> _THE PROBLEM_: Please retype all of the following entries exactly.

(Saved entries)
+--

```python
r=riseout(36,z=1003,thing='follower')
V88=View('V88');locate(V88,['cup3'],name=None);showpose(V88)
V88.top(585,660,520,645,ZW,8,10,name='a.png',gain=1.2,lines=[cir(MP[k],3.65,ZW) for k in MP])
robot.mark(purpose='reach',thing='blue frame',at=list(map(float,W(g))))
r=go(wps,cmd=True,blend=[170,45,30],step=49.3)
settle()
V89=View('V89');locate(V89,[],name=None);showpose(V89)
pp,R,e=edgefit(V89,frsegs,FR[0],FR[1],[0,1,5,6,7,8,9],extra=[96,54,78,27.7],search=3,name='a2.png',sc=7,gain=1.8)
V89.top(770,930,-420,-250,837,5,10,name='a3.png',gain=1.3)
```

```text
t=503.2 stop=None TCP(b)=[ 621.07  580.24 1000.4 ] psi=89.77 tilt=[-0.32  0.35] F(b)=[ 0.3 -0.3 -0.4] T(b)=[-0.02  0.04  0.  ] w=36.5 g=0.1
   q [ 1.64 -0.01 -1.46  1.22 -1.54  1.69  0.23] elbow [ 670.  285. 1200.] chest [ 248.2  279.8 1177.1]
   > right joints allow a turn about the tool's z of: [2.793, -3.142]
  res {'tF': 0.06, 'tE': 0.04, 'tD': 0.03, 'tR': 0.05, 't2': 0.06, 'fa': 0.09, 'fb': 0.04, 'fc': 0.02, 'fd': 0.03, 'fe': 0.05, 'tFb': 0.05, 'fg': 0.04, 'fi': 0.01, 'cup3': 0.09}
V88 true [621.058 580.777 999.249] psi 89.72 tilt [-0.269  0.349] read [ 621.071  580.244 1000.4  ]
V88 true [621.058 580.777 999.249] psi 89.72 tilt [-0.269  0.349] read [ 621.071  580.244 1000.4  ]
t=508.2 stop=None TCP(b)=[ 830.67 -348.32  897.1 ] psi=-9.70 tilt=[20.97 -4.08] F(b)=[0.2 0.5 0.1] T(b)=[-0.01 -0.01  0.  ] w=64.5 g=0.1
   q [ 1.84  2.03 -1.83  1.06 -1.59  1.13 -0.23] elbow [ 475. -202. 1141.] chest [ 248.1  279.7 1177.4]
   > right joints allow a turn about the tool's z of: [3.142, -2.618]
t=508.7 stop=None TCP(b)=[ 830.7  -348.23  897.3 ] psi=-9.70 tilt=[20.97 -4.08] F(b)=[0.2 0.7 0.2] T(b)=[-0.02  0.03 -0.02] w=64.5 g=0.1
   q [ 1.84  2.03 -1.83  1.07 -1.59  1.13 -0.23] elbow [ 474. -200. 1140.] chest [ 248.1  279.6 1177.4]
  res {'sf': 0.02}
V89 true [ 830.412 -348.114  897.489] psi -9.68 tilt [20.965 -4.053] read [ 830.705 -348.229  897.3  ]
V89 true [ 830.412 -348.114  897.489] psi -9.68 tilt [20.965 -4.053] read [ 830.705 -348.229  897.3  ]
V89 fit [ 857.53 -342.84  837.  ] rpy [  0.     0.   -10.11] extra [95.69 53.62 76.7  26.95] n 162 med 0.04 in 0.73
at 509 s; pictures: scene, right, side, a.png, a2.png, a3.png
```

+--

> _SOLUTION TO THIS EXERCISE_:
```python
r=riseout(36,z=1003,thing='follower')
V88=View('V88');locate(V88,['cup3'],name=None);showpose(V88)
V88.top(585,660,520,645,ZW,8,10,name='a.png',gain=1.2,lines=[cir(MP[k],3.65,ZW) for k in MP])
robot.mark(purpose='reach',thing='blue frame',at=list(map(float,W(g))))
r=go(wps,cmd=True,blend=[170,45,30],step=49.3)
settle()
V89=View('V89');locate(V89,[],name=None);showpose(V89)
pp,R,e=edgefit(V89,frsegs,FR[0],FR[1],[0,1,5,6,7,8,9],extra=[96,54,78,27.7],search=3,name='a2.png',sc=7,gain=1.8)
V89.top(770,930,-420,-250,837,5,10,name='a3.png',gain=1.3)
```

```text
t=503.2 stop=None TCP(b)=[ 621.07  580.24 1000.4 ] psi=89.77 tilt=[-0.32  0.35] F(b)=[ 0.3 -0.3 -0.4] T(b)=[-0.02  0.04  0.  ] w=36.5 g=0.1
   q [ 1.64 -0.01 -1.46  1.22 -1.54  1.69  0.23] elbow [ 670.  285. 1200.] chest [ 248.2  279.8 1177.1]
   > right joints allow a turn about the tool's z of: [2.793, -3.142]
  res {'tF': 0.06, 'tE': 0.04, 'tD': 0.03, 'tR': 0.05, 't2': 0.06, 'fa': 0.09, 'fb': 0.04, 'fc': 0.02, 'fd': 0.03, 'fe': 0.05, 'tFb': 0.05, 'fg': 0.04, 'fi': 0.01, 'cup3': 0.09}
V88 true [621.058 580.777 999.249] psi 89.72 tilt [-0.269  0.349] read [ 621.071  580.244 1000.4  ]
V88 true [621.058 580.777 999.249] psi 89.72 tilt [-0.269  0.349] read [ 621.071  580.244 1000.4  ]
t=508.2 stop=None TCP(b)=[ 830.67 -348.32  897.1 ] psi=-9.70 tilt=[20.97 -4.08] F(b)=[0.2 0.5 0.1] T(b)=[-0.01 -0.01  0.  ] w=64.5 g=0.1
   q [ 1.84  2.03 -1.83  1.06 -1.59  1.13 -0.23] elbow [ 475. -202. 1141.] chest [ 248.1  279.7 1177.4]
   > right joints allow a turn about the tool's z of: [3.142, -2.618]
t=508.7 stop=None TCP(b)=[ 830.7  -348.23  897.3 ] psi=-9.70 tilt=[20.97 -4.08] F(b)=[0.2 0.7 0.2] T(b)=[-0.02  0.03 -0.02] w=64.5 g=0.1
   q [ 1.84  2.03 -1.83  1.07 -1.59  1.13 -0.23] elbow [ 474. -200. 1140.] chest [ 248.1  279.6 1177.4]
  res {'sf': 0.02}
V89 true [ 830.412 -348.114  897.489] psi -9.68 tilt [20.965 -4.053] read [ 830.705 -348.229  897.3  ]
V89 true [ 830.412 -348.114  897.489] psi -9.68 tilt [20.965 -4.053] read [ 830.705 -348.229  897.3  ]
V89 fit [ 857.53 -342.84  837.  ] rpy [  0.     0.   -10.11] extra [95.69 53.62 76.7  26.95] n 162 med 0.04 in 0.73
at 509 s; pictures: scene, right, side, a.png, a2.png, a3.png
```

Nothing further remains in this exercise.